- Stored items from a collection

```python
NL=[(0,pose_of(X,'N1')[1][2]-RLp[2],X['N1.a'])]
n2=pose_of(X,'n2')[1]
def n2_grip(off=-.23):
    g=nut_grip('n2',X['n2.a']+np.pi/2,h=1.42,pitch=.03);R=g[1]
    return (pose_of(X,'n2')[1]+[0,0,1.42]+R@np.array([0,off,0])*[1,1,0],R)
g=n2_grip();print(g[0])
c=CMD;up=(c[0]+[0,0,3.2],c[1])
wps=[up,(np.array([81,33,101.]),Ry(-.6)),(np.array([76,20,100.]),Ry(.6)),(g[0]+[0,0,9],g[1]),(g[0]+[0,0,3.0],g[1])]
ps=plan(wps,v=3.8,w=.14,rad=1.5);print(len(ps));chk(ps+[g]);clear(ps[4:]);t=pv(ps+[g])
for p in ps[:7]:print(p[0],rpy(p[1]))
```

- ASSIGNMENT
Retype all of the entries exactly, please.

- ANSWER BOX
```python
NL=[(0,pose_of(X,'N1')[1][2]-RLp[2],X['N1.a'])]
n2=pose_of(X,'n2')[1]
def n2_grip(off=-.23):
    g=nut_grip('n2',X['n2.a']+np.pi/2,h=1.42,pitch=.03);R=g[1]
    return (pose_of(X,'n2')[1]+[0,0,1.42]+R@np.array([0,off,0])*[1,1,0],R)
g=n2_grip();print(g[0])
c=CMD;up=(c[0]+[0,0,3.2],c[1])
wps=[up,(np.array([81,33,101.]),Ry(-.6)),(np.array([76,20,100.]),Ry(.6)),(g[0]+[0,0,9],g[1]),(g[0]+[0,0,3.0],g[1])]
ps=plan(wps,v=3.8,w=.14,rad=1.5);print(len(ps));chk(ps+[g]);clear(ps[4:]);t=pv(ps+[g])
for p in ps[:7]:print(p[0],rpy(p[1]))
```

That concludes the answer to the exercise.